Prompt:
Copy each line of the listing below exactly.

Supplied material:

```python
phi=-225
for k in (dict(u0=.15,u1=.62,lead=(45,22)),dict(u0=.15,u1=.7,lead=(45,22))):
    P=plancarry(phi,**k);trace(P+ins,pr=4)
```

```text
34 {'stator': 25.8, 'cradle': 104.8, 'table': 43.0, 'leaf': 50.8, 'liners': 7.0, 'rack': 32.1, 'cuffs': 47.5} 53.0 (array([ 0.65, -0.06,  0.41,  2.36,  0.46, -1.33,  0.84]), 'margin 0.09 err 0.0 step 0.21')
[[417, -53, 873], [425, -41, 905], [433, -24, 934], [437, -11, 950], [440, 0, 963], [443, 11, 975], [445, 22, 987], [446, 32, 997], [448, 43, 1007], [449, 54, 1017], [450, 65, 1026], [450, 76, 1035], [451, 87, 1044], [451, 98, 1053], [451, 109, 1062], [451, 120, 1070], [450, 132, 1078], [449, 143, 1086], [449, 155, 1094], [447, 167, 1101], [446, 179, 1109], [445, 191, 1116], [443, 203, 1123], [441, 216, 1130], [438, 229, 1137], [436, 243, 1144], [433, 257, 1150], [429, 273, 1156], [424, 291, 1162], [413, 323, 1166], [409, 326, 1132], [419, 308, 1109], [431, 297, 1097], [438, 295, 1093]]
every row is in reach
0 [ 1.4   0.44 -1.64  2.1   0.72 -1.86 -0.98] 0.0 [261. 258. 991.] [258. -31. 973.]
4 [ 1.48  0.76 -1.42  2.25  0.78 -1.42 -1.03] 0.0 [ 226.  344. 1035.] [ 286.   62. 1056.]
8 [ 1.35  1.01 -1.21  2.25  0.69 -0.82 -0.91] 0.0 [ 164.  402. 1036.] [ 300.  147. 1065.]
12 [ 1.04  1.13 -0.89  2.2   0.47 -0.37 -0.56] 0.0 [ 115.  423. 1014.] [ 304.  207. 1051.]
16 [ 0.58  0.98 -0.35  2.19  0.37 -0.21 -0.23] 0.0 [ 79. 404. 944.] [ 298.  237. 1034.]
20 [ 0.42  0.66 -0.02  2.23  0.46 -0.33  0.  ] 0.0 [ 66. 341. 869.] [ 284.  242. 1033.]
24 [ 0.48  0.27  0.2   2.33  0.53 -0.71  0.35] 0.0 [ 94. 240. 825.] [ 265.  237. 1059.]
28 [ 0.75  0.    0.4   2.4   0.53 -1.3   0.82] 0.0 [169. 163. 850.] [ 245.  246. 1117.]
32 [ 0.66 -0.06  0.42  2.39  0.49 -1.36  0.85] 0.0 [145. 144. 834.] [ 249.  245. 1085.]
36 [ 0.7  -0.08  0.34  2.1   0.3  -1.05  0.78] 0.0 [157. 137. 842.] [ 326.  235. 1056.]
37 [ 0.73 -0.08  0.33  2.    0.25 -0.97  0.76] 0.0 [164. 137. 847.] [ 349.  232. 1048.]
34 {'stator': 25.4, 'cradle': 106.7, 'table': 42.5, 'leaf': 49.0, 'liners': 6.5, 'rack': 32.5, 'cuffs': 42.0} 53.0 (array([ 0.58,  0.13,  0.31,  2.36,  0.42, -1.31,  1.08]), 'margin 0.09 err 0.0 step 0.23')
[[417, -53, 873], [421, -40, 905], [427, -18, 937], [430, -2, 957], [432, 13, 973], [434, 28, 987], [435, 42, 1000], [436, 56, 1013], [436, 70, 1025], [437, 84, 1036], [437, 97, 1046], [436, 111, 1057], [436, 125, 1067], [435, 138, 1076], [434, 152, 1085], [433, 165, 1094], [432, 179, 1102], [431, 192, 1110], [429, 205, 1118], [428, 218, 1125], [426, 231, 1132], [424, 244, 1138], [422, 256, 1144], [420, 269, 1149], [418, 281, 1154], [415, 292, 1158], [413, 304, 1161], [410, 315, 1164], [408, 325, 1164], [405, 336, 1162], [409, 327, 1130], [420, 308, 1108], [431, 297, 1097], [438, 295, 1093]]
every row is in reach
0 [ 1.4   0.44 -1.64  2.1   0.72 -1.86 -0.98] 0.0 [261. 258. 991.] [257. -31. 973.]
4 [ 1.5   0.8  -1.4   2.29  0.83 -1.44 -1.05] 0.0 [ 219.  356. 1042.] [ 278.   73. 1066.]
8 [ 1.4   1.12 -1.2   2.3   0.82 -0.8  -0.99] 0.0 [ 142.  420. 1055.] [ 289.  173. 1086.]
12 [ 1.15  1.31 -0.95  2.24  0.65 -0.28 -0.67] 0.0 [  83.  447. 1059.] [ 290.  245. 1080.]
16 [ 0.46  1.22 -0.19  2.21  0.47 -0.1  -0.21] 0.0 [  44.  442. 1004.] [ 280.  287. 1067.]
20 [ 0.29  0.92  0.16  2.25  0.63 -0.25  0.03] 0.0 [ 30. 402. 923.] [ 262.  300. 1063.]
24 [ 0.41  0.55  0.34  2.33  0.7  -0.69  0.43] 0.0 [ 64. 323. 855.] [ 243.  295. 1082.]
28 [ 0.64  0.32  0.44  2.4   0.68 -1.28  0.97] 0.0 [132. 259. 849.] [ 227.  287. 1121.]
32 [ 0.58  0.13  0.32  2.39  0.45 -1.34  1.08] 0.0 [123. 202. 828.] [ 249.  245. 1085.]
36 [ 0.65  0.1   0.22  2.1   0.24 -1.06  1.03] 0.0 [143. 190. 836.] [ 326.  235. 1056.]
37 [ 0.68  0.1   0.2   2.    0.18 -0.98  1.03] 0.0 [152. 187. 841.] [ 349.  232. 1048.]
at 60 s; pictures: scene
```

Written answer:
```python
phi=-225
for k in (dict(u0=.15,u1=.62,lead=(45,22)),dict(u0=.15,u1=.7,lead=(45,22))):
    P=plancarry(phi,**k);trace(P+ins,pr=4)
```

```text
34 {'stator': 25.8, 'cradle': 104.8, 'table': 43.0, 'leaf': 50.8, 'liners': 7.0, 'rack': 32.1, 'cuffs': 47.5} 53.0 (array([ 0.65, -0.06,  0.41,  2.36,  0.46, -1.33,  0.84]), 'margin 0.09 err 0.0 step 0.21')
[[417, -53, 873], [425, -41, 905], [433, -24, 934], [437, -11, 950], [440, 0, 963], [443, 11, 975], [445, 22, 987], [446, 32, 997], [448, 43, 1007], [449, 54, 1017], [450, 65, 1026], [450, 76, 1035], [451, 87, 1044], [451, 98, 1053], [451, 109, 1062], [451, 120, 1070], [450, 132, 1078], [449, 143, 1086], [449, 155, 1094], [447, 167, 1101], [446, 179, 1109], [445, 191, 1116], [443, 203, 1123], [441, 216, 1130], [438, 229, 1137], [436, 243, 1144], [433, 257, 1150], [429, 273, 1156], [424, 291, 1162], [413, 323, 1166], [409, 326, 1132], [419, 308, 1109], [431, 297, 1097], [438, 295, 1093]]
every row is in reach
0 [ 1.4   0.44 -1.64  2.1   0.72 -1.86 -0.98] 0.0 [261. 258. 991.] [258. -31. 973.]
4 [ 1.48  0.76 -1.42  2.25  0.78 -1.42 -1.03] 0.0 [ 226.  344. 1035.] [ 286.   62. 1056.]
8 [ 1.35  1.01 -1.21  2.25  0.69 -0.82 -0.91] 0.0 [ 164.  402. 1036.] [ 300.  147. 1065.]
12 [ 1.04  1.13 -0.89  2.2   0.47 -0.37 -0.56] 0.0 [ 115.  423. 1014.] [ 304.  207. 1051.]
16 [ 0.58  0.98 -0.35  2.19  0.37 -0.21 -0.23] 0.0 [ 79. 404. 944.] [ 298.  237. 1034.]
20 [ 0.42  0.66 -0.02  2.23  0.46 -0.33  0.  ] 0.0 [ 66. 341. 869.] [ 284.  242. 1033.]
24 [ 0.48  0.27  0.2   2.33  0.53 -0.71  0.35] 0.0 [ 94. 240. 825.] [ 265.  237. 1059.]
28 [ 0.75  0.    0.4   2.4   0.53 -1.3   0.82] 0.0 [169. 163. 850.] [ 245.  246. 1117.]
32 [ 0.66 -0.06  0.42  2.39  0.49 -1.36  0.85] 0.0 [145. 144. 834.] [ 249.  245. 1085.]
36 [ 0.7  -0.08  0.34  2.1   0.3  -1.05  0.78] 0.0 [157. 137. 842.] [ 326.  235. 1056.]
37 [ 0.73 -0.08  0.33  2.    0.25 -0.97  0.76] 0.0 [164. 137. 847.] [ 349.  232. 1048.]
34 {'stator': 25.4, 'cradle': 106.7, 'table': 42.5, 'leaf': 49.0, 'liners': 6.5, 'rack': 32.5, 'cuffs': 42.0} 53.0 (array([ 0.58,  0.13,  0.31,  2.36,  0.42, -1.31,  1.08]), 'margin 0.09 err 0.0 step 0.23')
[[417, -53, 873], [421, -40, 905], [427, -18, 937], [430, -2, 957], [432, 13, 973], [434, 28, 987], [435, 42, 1000], [436, 56, 1013], [436, 70, 1025], [437, 84, 1036], [437, 97, 1046], [436, 111, 1057], [436, 125, 1067], [435, 138, 1076], [434, 152, 1085], [433, 165, 1094], [432, 179, 1102], [431, 192, 1110], [429, 205, 1118], [428, 218, 1125], [426, 231, 1132], [424, 244, 1138], [422, 256, 1144], [420, 269, 1149], [418, 281, 1154], [415, 292, 1158], [413, 304, 1161], [410, 315, 1164], [408, 325, 1164], [405, 336, 1162], [409, 327, 1130], [420, 308, 1108], [431, 297, 1097], [438, 295, 1093]]
every row is in reach
0 [ 1.4   0.44 -1.64  2.1   0.72 -1.86 -0.98] 0.0 [261. 258. 991.] [257. -31. 973.]
4 [ 1.5   0.8  -1.4   2.29  0.83 -1.44 -1.05] 0.0 [ 219.  356. 1042.] [ 278.   73. 1066.]
8 [ 1.4   1.12 -1.2   2.3   0.82 -0.8  -0.99] 0.0 [ 142.  420. 1055.] [ 289.  173. 1086.]
12 [ 1.15  1.31 -0.95  2.24  0.65 -0.28 -0.67] 0.0 [  83.  447. 1059.] [ 290.  245. 1080.]
16 [ 0.46  1.22 -0.19  2.21  0.47 -0.1  -0.21] 0.0 [  44.  442. 1004.] [ 280.  287. 1067.]
20 [ 0.29  0.92  0.16  2.25  0.63 -0.25  0.03] 0.0 [ 30. 402. 923.] [ 262.  300. 1063.]
24 [ 0.41  0.55  0.34  2.33  0.7  -0.69  0.43] 0.0 [ 64. 323. 855.] [ 243.  295. 1082.]
28 [ 0.64  0.32  0.44  2.4   0.68 -1.28  0.97] 0.0 [132. 259. 849.] [ 227.  287. 1121.]
32 [ 0.58  0.13  0.32  2.39  0.45 -1.34  1.08] 0.0 [123. 202. 828.] [ 249.  245. 1085.]
36 [ 0.65  0.1   0.22  2.1   0.24 -1.06  1.03] 0.0 [143. 190. 836.] [ 326.  235. 1056.]
37 [ 0.68  0.1   0.2   2.    0.18 -0.98  1.03] 0.0 [152. 187. 841.] [ 349.  232. 1048.]
at 60 s; pictures: scene
```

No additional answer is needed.